The accompanying plot and regression output show the federal rate on 3-month Treasury bills from 1950 to 1980 and a regression model fit to the relationship between the Rate (in %) and Years.

a) What is the correlation between Rate and Year? (Round to two decimal places as needed.)
b) What is the intercept of the regression model?

Answer 1

The correlation coefficient and intercept in a regression analysis can be found in the regression output or calculated using all pairs of data for 'Rate' and 'Year'. The y-intercept represents the federal rate on 3-month Treasury bills at year 0, and the significance of the correlation depends on its value and the associated p-value.

Step-by-step explanation:

To address the student's question regarding the correlation between the federal rate on 3-month Treasury bills and the year, as well as the intercept of the regression model, specific data values and regression output would be required. However, given that we don't have the actual plot or regression output, let's go through the steps on how to find the answers once those are provided.

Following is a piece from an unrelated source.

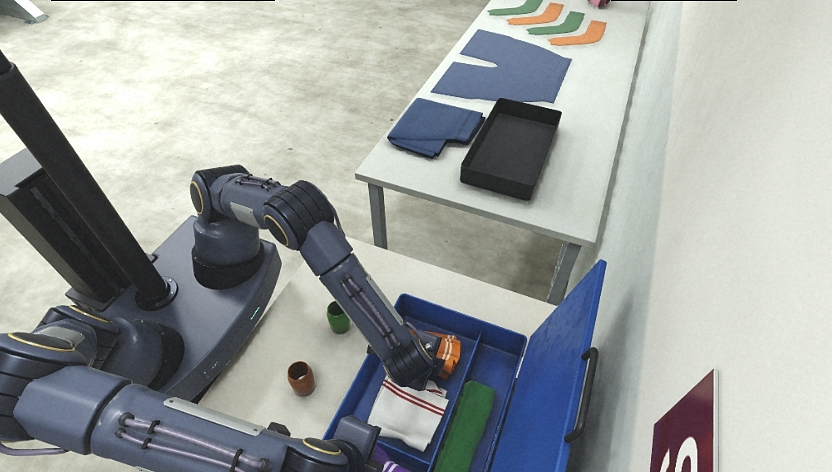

Determining Correlation and Intercept

1. Correlation Coefficient: To find the correlation between Rate and Year, one would look for the coefficient (r) in the regression output. If the output is not provided, you can calculate the correlation coefficient using a statistical software or calculator by inputting all the pairs of 'Rate' and 'Year'.
2. Regression Intercept: The intercept (often represented as 'a' in a regression equation of the form ŷ = a + bx) is the value where the fitted line crosses the Y-axis. In the regression output, this would typically be labeled as the 'Intercept' or 'Constant'.

If the student provides the regression output or the scatter plot, the exact values for the correlation coefficient and the intercept can be determined and interpreted accordingly.

Relevance of the Y-Intercept

In the context of the question, the y-intercept would represent the hypothetical federal rate on 3-month Treasury bills at year 0 (which is not meaningful in this context as the data starts from 1950).

Significance of the Correlation Coefficient

Whether a correlation is significant depends on its value and possibly the p-value associated with it. A value close to 1 or -1 indicates a strong relationship, whereas a value close to 0 suggests little to no linear relationship. The p-value helps us determine if the observed correlation is statistically significant.